La esperanza es uno de los grandes motores del ser humano y la última línea de defensa en esa eterna batalla que día tras día libramos contra la realidad. Por más renegrido que se vea el presente, los humanos estamos seguros de que hay un futuro posible, una salida viable, y que todo será, en unos días, en unos meses, o en unos años, mejor de lo que es ahora. Es a partir de esa eterna fantasía de lo futuro que se construye el sistema socioeconómico contemporáneo: un sistema que vive de nuestros sueños y aspiraciones, ya que de no haber futuro, o de no haber el más mínimo atisbo de esperanza, ¿para qué ahorrar? ¿para qué gastar? ¿para qué respetar las normas? ¿para qué aspirar a cualquier cosa que no sea la inevitable destrucción de nuestras vidas?

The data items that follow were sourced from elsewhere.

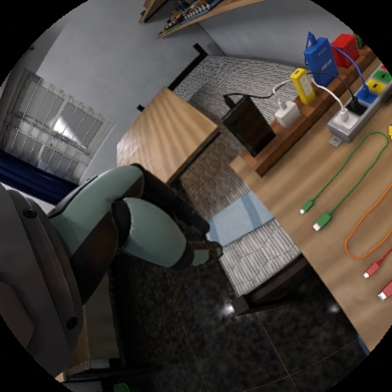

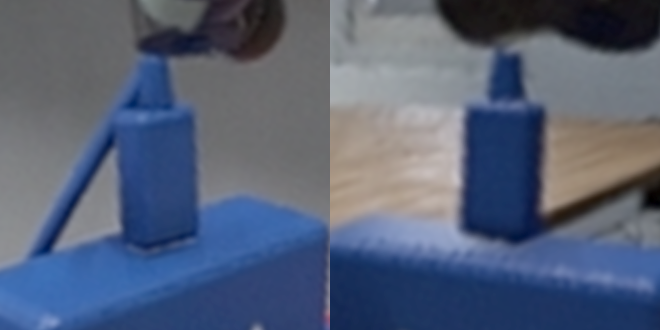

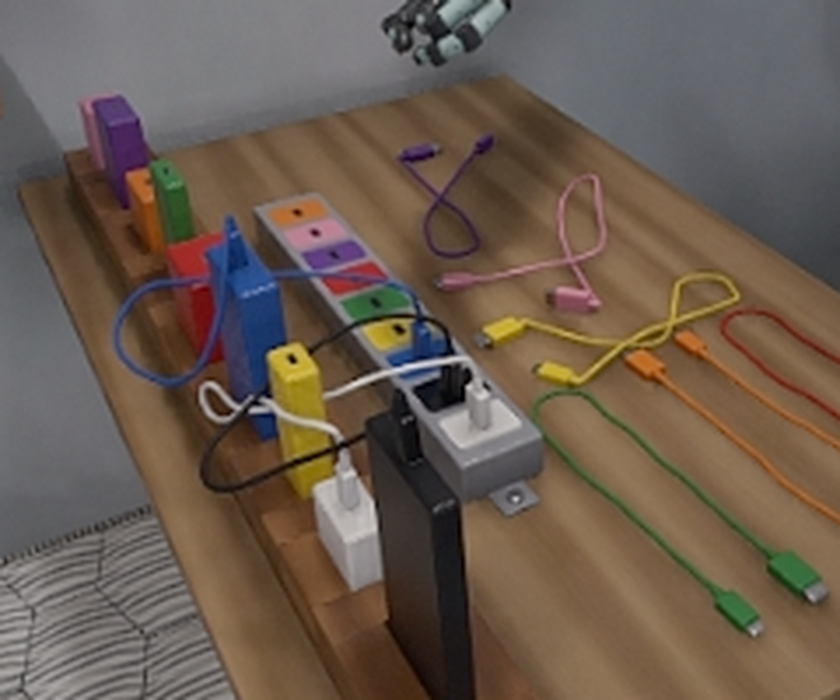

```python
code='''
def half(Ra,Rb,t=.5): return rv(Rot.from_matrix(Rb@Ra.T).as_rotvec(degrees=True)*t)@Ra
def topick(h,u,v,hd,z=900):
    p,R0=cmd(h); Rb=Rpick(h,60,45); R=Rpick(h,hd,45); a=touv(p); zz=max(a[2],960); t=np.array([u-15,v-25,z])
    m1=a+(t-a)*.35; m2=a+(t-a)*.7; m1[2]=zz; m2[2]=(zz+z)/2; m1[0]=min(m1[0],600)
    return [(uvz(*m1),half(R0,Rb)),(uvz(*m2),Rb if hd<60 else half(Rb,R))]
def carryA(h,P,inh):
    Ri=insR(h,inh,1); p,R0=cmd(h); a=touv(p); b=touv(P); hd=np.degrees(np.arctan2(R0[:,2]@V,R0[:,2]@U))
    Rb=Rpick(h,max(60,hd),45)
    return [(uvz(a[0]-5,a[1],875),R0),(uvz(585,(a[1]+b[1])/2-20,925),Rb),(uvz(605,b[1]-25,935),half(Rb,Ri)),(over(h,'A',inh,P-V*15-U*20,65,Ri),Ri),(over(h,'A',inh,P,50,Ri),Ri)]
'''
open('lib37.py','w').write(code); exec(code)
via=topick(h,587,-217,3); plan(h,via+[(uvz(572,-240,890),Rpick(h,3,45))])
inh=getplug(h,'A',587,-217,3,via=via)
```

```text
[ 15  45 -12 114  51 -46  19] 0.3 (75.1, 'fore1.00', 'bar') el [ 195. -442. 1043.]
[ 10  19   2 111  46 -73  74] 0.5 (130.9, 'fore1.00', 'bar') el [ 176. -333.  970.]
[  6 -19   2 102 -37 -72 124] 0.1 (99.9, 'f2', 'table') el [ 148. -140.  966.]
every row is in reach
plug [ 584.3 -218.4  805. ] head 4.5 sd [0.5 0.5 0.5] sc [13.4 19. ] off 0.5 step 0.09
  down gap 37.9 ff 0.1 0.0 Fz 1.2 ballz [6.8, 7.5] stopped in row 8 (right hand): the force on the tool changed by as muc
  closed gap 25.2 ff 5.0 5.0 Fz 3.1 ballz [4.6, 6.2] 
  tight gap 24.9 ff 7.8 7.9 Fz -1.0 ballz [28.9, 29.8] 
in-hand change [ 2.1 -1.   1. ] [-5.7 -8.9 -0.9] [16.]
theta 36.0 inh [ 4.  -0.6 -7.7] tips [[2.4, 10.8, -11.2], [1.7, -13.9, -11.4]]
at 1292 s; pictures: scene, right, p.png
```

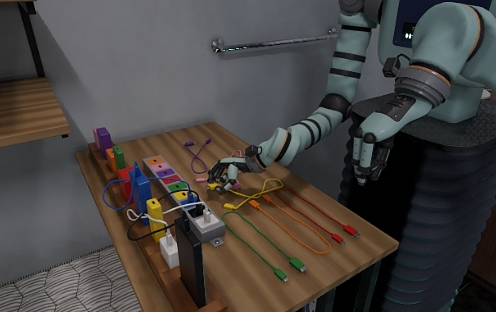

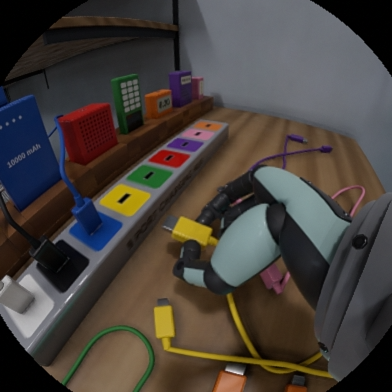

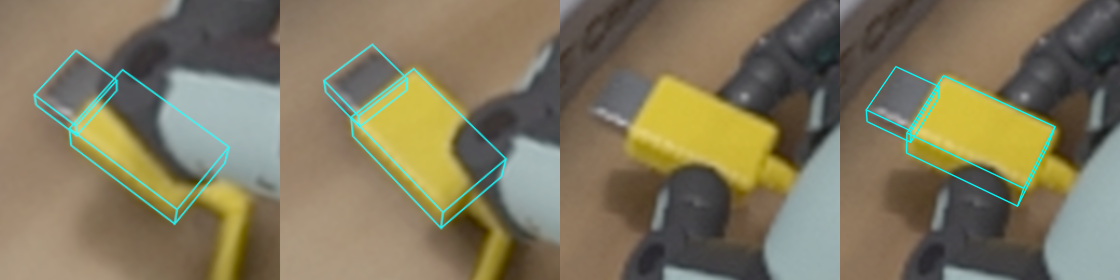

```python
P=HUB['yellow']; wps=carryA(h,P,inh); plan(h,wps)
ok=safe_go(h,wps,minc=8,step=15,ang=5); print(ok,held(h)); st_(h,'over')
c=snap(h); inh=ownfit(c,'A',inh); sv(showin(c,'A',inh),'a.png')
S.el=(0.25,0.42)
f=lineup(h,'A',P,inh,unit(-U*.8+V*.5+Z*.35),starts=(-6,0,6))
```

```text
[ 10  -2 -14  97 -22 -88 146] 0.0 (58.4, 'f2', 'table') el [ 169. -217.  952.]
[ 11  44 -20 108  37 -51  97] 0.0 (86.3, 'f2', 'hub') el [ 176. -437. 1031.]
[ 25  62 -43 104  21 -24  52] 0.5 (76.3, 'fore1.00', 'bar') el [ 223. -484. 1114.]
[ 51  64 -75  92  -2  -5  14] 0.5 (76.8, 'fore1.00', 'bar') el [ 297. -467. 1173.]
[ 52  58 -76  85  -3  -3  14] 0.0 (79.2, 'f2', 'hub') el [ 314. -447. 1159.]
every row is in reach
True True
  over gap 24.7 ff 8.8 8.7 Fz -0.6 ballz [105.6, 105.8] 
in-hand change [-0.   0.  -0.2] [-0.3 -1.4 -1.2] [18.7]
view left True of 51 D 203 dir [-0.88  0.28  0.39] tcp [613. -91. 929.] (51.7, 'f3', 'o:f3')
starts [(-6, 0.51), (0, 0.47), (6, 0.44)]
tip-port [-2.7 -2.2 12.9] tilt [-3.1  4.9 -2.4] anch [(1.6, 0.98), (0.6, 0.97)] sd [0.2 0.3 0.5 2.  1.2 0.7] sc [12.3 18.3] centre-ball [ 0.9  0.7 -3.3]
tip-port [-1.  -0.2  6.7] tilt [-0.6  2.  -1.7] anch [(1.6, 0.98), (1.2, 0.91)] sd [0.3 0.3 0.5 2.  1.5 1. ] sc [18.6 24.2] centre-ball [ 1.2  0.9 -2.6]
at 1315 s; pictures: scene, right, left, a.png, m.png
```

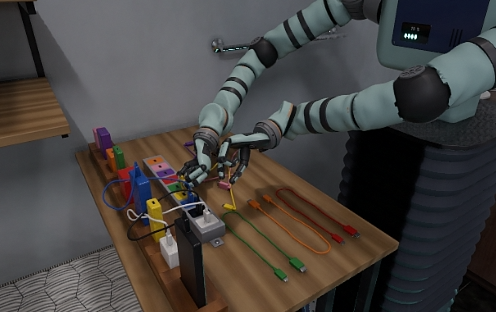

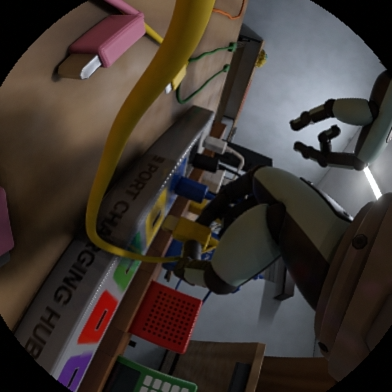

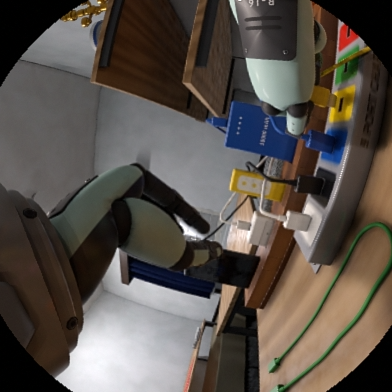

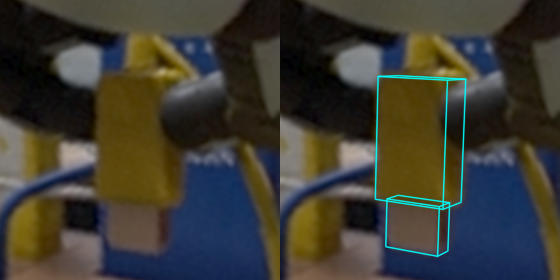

Es precisamente esa insaciable hambre de futuro el núcleo en torno al que se desenvuelve la narrativa de The Crowd, uno de los retratos más desgarradores jamás filmados sobre el sueño americano, y una de las obras más extraordinarias que nos dejaría el prolífico y técnicamente impecable King Vidor.
De trama completamente lineal, The Crowd sigue el crecimiento de un joven nacido el 4 de julio de 1900, que es educado bajo la eterna promesa de éxito estadounidense, con un padre que promete darle todas las facilidades para que triunfe en la vida, y con una sociedad que parece más que dispuesta a llevarlo al pináculo del éxito. Contador en una firma gigantesca que le paga lo suficiente para vivir con decencia, el protagonista del filme funciona inicialmente como un arquetipo sobre el que recaen todas las promesas felices de la working class norteamericana (trabajo estable, una esposa abnegada, hijos hermosos y un futuro prometedor “que no tardará en llegar”), sin embargo, conforme el relato se desenvuelve, la violenta dinámica vital del protagonista pondrá de manifiesto el por qué la trascendencia y el éxito están muy lejos de ser derechos del hombre moderno.
Vidor construye su relato con una crueldad inusitada para el cine comercial de la época, en parte gracias a que el éxito de su filme previo, The Big Parade, le garantizó libertad creativa para filmar esta historia completamente irredenta, que además de alejarse radicalmente de los cánones narrativos hollywoodenses, se presenta como un experimento visual de gran envergadura en el que –apenas dos años después de que Eisenstein maravillara a propios y extraños con su legendaria secuencia de la escalera de Odesa– Vidor exhibe junto a su fotógrafo, Henry Sharp, una asombrosa variedad de técnicas visuales, que van desde travelings en modelos a escala hasta inventivos trampantojos con cristales –tomen nota de las maravillosas secuencias del despacho de contadores donde labora el protagonista, que Orson Welles retomaría décadas después en su adaptación de El Proceso, de Franz Kafka–.

Son James Murray y Eleanor Boardman, en su papel de típico matrimonio norteamericano, los dos pilares histriónicos sobre los que se construye esta oda al vacío existencial moderno, que por si fuera poco es también un estupendo ensayo sobre las relaciones de pareja y el juego de poder sobre el que se erigen.

The Crowd consigue representar como pocas películas la imposibilidad del éxito en el mundo capitalista contemporáneo, y el determinante papel que el azar juega en el devenir de nuestros acontecimientos vitales. Para Vidor la vida es un monstruo violento capaz de devorarlo todo menos el amor, ese amor que cuando todo se ha perdido funciona como el último reducto de la esperanza; ese amor que dentro de su infinito patetismo es capaz de seguir adelante a pesar de encontrarse al borde del abismo, porque a final de cuentas somos humanos, y tal vez lo único que sabemos hacer mejor que nadie es eso: seguir adelante.